Surat Al-baqarah ayat 177:

"Bukanlah menghadapkan wajahmu ke arah timur dan barat itu suatu
kebajikan, akan tetapi sesungguhnya kebajikan itu ialah beriman kepada
Allah, hari kemudian, malaikat, kitab, nabi, dan memberikan harta yang
dicintainya kepada kerabat, anak yatim, oring miskin,
musafir(yangmemerlukan pertolongan), dan orang-orang yang
meminta-minta, dan(merdekakanlah)hamba sahaya, mendirikan shalat dan
menunaikan zakat.
Dan orang-orang yang menepati janjinya apabila ia berjanji dan orang
yang bersabar dalam kesempatan, penderitaan, dan dalam peperangan.
Mereka itulah orang yang benar(imannya)mereka itulah orang yang
bertaqwa. (Al-baqarah 2:177).

Dijelaskan bahwa ciri-ciri orang bertaqwa ialah orang yang beriman
kepada Allah, hari kemudian, malaikat dan kitab Allah.

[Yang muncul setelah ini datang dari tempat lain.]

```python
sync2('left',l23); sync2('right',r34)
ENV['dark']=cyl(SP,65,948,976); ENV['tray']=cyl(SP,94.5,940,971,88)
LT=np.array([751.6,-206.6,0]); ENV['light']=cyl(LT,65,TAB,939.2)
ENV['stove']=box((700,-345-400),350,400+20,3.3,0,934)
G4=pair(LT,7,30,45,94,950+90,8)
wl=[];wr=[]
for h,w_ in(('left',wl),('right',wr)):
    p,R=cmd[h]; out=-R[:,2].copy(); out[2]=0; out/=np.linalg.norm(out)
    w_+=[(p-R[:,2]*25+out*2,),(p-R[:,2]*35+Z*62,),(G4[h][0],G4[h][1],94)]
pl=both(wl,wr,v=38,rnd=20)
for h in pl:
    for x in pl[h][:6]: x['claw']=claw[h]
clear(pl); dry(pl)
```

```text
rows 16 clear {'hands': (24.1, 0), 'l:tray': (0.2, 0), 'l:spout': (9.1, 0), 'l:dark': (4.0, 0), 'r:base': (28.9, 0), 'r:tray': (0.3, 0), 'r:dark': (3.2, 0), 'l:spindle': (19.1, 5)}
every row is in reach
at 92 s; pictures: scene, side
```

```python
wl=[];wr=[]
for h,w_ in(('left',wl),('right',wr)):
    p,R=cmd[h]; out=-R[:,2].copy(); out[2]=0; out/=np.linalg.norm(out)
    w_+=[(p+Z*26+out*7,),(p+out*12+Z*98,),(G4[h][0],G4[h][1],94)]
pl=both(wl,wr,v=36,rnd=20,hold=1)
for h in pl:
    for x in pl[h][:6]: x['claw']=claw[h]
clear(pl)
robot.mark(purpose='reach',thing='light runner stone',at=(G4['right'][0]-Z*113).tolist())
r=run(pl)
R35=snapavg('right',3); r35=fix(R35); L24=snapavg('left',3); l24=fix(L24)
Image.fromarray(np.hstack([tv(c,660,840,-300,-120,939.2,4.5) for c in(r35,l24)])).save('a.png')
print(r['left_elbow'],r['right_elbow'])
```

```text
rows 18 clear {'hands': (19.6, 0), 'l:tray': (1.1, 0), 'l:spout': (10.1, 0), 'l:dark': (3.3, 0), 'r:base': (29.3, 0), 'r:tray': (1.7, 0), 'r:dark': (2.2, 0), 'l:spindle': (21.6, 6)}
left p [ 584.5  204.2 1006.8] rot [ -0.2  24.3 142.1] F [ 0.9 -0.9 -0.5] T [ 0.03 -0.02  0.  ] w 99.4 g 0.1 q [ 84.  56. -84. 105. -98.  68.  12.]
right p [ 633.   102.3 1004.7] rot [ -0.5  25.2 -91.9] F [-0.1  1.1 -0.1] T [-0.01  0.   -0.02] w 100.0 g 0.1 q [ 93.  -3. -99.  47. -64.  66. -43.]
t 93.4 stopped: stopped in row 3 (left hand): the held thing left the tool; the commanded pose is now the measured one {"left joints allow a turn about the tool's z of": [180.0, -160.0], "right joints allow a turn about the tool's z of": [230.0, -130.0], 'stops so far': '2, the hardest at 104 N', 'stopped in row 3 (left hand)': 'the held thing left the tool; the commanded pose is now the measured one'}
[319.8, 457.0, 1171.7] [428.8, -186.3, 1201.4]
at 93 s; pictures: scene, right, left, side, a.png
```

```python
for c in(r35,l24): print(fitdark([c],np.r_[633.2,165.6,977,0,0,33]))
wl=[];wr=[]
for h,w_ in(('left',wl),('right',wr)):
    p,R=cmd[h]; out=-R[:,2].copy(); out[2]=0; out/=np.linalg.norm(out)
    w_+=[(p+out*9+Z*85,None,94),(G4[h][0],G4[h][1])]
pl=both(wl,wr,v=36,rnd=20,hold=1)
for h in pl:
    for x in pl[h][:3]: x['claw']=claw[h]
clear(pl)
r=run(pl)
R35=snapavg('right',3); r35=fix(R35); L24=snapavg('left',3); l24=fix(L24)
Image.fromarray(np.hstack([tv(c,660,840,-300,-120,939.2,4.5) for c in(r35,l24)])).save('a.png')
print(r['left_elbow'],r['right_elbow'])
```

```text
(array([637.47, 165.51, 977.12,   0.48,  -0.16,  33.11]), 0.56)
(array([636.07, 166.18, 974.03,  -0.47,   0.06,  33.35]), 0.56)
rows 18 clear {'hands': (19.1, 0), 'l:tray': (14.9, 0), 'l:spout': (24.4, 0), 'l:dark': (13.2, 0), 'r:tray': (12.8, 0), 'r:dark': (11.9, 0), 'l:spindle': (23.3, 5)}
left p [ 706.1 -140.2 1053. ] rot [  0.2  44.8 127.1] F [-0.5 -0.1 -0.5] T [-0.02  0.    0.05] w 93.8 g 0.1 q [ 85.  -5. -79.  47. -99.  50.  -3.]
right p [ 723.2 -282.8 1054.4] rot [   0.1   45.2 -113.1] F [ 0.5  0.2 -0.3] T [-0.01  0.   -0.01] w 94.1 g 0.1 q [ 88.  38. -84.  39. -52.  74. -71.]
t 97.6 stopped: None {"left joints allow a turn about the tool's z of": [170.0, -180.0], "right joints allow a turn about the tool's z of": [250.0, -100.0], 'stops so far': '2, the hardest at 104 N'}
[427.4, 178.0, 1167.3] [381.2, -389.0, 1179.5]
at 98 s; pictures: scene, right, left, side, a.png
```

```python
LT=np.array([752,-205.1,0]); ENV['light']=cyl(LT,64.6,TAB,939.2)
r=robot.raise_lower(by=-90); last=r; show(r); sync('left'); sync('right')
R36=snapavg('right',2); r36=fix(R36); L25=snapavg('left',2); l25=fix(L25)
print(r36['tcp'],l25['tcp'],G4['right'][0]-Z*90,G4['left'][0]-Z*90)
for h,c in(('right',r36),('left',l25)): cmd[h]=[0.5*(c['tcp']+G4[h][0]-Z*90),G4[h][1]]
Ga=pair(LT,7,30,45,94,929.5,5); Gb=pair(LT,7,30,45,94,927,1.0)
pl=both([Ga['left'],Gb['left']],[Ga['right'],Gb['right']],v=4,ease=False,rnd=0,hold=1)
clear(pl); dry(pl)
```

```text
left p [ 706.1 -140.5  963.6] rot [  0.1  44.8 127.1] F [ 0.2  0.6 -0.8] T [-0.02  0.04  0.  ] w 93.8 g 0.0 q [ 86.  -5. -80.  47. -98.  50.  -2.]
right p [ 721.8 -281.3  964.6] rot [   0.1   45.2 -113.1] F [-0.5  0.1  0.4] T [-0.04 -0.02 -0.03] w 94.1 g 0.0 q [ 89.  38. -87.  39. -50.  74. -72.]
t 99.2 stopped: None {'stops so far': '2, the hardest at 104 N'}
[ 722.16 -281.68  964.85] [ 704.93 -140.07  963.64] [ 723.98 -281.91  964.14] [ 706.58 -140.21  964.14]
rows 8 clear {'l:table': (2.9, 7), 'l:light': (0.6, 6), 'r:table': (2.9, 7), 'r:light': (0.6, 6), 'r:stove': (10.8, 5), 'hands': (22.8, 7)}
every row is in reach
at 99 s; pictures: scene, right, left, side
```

Aspek tersebut merupakan dasar keyakinan yang dimiliki orang yang
bertaqwa dan dasar hubungan dengan Allah.
Selanjutnya Allah menggambarkan hubungan kemanusiaan, yaitu
mengeluarkan harta dan orang-orang menepati janji.
Dalam ayat ini Allah menggambarkan dengan jelas dan indah, bukan saja
karena aspek tenggang rasa terhadap sesama manusia dijelaskan secara
terurai, yaitu siapa saja yang mesti diberi tenggang rasa, tetapi juga
mengeluarkanharta diposisikan antar aspek keimanan dan shalat.